Bjork Biophilia
2011 - One Little Indian / Polydor
#Bjork#Rock Internazionale#Alternative #Trip-hop #Experimental
C’è chi ha avvertito la fatica di questa costruzione anti-melodica di beat elettronici e risonanze inedite di nuovi strumenti, come il gamelesta, celesta con lamine di bronzo come nel gamelan, e lo sharpsichord, una specie di arpa-carillon a manovella e ad energia solare, con due grandi amplificatori simili a quelli del grammofono.
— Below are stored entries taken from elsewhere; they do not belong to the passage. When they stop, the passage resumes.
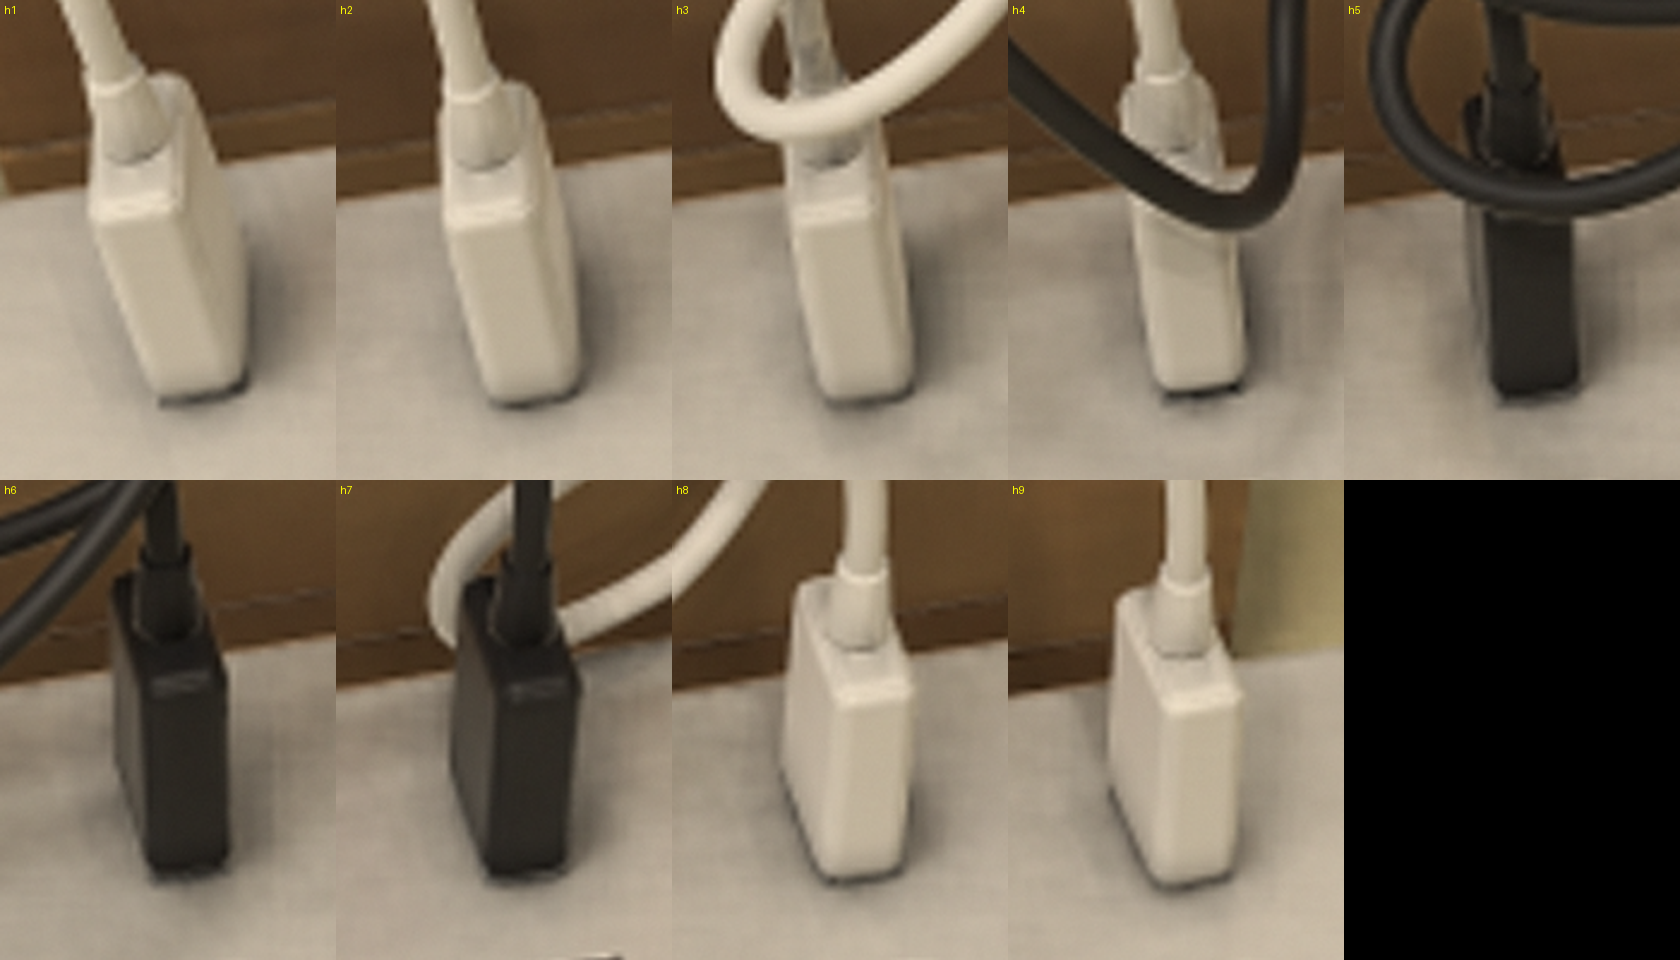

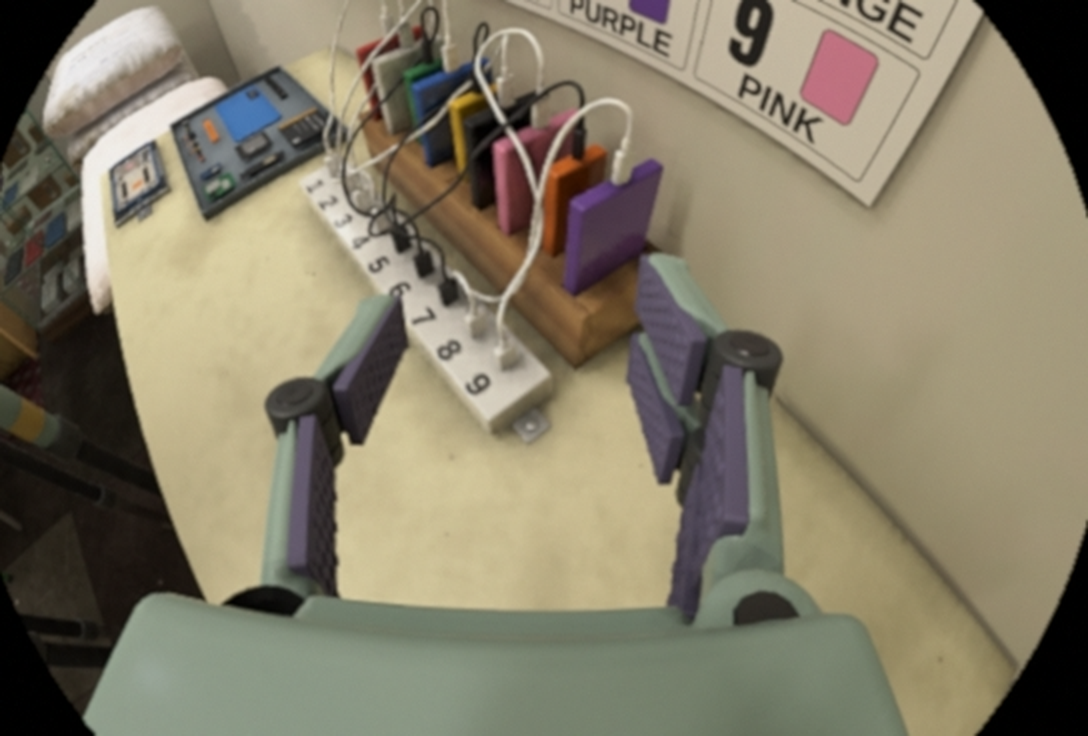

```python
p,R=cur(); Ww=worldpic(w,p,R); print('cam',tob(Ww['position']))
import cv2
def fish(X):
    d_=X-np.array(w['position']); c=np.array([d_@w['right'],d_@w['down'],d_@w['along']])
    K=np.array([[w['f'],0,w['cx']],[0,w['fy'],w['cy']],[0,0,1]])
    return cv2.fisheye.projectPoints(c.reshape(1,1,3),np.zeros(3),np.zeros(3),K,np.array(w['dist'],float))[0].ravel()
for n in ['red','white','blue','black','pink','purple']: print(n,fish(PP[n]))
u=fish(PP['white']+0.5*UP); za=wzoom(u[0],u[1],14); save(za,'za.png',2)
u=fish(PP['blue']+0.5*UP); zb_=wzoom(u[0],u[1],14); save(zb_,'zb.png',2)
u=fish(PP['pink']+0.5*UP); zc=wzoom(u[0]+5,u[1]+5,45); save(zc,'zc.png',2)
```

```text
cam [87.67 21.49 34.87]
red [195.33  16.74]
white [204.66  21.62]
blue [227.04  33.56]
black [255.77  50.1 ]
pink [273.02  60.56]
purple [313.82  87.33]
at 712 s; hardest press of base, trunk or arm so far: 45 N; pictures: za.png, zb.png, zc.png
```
Certamente Biophilia non suona come un album di facile ascolto e si percepisce ogni tanto la macchinosità delle invenzioni o la sostanza ermetica dei testi, stratificati nelle allusioni scientifiche o storico-filosofiche (Dark Matter avrebbe dovuto per esempio intitolarsi Pneuma, con riferimento al soffio vitale che gli antichi ritenevano principio dell’esistenza).
Eppure il fremere dell’arpa e dei pendoli governati dalla gravità, i rintocchi fragili di gamelesta e quelli metallici dell’hang (che descrivono nella nivea Virus l’inevitabile dipendenza-contagio dell’attrazione fisica e amorosa), il rimbombare dell’organo sulle basse frequenze, i suoi picchi nervosi e lugubri, il soffiare cupo dei fiati, le trame maestose e tese dei cori, le tempeste ritmiche elettroniche, improvvise e vertiginose, compongono scenari tecno-naturali di inquietante potenza ed ambiguo, irresistibile fascino.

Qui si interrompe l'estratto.